Джордж мнется. Федор говорит: “Я бы не стал”.
Валенса разворачивается, возвращается на заседание и объявляет:
— Коллеги! Я только что двух журналистов спрашивал насчет забастовки — американца и Рудого с ТАССа. Оба не советуют.
Заканчивается ноябрь.
В командировки в одиночку не ездим. Обычно — вчетвером. Олег, Петрович, Глеб и я.
Десантник шутит:
— Банда четырех.
В Катовицах — встреча с тамошним первым секретарем.
Много опереточной конспирации: долго куда-то едем, идем по коридорам, попадаем в комнату, не похожую на кабинет.
Член Политбюро, а выглядит…
Мрачен. Подавлен. Кажется, после вчерашнего.

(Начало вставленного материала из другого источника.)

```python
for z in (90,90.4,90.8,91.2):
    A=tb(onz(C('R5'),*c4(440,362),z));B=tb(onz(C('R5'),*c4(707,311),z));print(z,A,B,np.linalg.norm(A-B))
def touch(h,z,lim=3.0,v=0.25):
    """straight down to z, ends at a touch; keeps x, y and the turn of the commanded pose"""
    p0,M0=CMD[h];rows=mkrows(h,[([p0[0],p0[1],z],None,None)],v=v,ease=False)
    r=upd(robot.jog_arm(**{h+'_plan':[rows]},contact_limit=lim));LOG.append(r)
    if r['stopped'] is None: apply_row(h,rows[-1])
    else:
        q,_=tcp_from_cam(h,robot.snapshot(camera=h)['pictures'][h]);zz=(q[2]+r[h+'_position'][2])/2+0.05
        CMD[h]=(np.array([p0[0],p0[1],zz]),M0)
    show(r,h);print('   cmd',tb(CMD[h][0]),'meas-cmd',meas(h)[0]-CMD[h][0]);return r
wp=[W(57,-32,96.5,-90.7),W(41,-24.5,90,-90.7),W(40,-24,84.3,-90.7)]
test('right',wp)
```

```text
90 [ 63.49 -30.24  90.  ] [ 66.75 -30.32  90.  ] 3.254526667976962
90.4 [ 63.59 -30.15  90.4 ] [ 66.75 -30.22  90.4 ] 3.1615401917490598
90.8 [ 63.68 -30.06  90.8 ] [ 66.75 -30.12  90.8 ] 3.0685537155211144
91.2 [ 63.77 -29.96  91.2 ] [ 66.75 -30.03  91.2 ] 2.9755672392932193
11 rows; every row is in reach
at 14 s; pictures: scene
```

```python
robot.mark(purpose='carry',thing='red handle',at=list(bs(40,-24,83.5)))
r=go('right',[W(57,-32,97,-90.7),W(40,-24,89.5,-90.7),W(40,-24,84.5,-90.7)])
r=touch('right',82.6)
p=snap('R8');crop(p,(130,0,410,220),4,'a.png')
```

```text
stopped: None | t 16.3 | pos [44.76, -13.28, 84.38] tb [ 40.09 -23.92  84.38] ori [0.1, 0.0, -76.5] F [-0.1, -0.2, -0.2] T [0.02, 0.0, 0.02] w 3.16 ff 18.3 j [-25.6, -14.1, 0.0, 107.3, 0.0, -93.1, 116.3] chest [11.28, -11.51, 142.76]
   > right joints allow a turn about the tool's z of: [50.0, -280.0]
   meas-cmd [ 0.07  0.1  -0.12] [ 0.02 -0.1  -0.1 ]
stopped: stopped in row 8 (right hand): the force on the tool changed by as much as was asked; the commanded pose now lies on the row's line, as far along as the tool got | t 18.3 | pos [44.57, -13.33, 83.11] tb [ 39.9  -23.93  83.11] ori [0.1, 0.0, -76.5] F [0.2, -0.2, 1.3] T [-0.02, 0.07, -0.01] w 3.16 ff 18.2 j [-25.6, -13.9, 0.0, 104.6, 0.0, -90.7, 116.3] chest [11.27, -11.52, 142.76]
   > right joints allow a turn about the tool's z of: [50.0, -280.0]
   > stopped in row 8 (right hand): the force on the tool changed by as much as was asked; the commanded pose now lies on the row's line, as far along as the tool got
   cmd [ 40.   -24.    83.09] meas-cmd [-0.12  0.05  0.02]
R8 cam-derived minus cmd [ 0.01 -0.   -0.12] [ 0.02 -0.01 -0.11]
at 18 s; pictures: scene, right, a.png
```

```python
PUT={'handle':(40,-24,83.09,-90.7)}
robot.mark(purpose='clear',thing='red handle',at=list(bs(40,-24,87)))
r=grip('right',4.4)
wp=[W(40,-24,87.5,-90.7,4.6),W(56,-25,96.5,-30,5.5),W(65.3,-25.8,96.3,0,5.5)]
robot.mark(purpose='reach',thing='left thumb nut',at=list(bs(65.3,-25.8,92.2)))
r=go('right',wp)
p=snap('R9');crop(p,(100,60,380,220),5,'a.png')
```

— Куда вы, — спрашивает, — смотрите?
— А что делать? — интересуется Олег.
— Кран перекройте!
Я не понял.
Петрович объяснил, когда возвращались:
— Он имеет в виду нефтепровод “Дружба”.
Час от часу не легче.
Оккупационная забастовка слушателей Высшей школы пожарных. Хотят выйти из подчинения МВД. А пока — забаррикадировались.
Спецназ атакует здание с воздуха. Над крышей — вертолет.
Внизу — толпа. Кто-то кричит: “Убийцы!”
“Солидарность” намечает 17 декабря провести всеобщую забастовку. А заодно — референдум о смене власти.
Не пойму, как это совместить — забастовку и референдум.
4 декабря. Сенсация!
Радио передает запись… секретного заседания лидеров “Солидарности” в Радоме.
Многие удивляются не тому, что там было сказано, а тому, как “безпека” записала разговор. Значит, среди вождей кто-то стучит?
Валенса взволнован, речь сбивчива:
— Конфронтации не избежать... Я думал, мы еще продержимся, и тогда нашими станут и сейм, и рады. Но эта тактика уже неприемлема… Когда меняется строй, без ударов не обойтись.
В Варшаву слетелись очень специальные корреспонденты.
Такие же журналисты, как Папа Римский — атеист.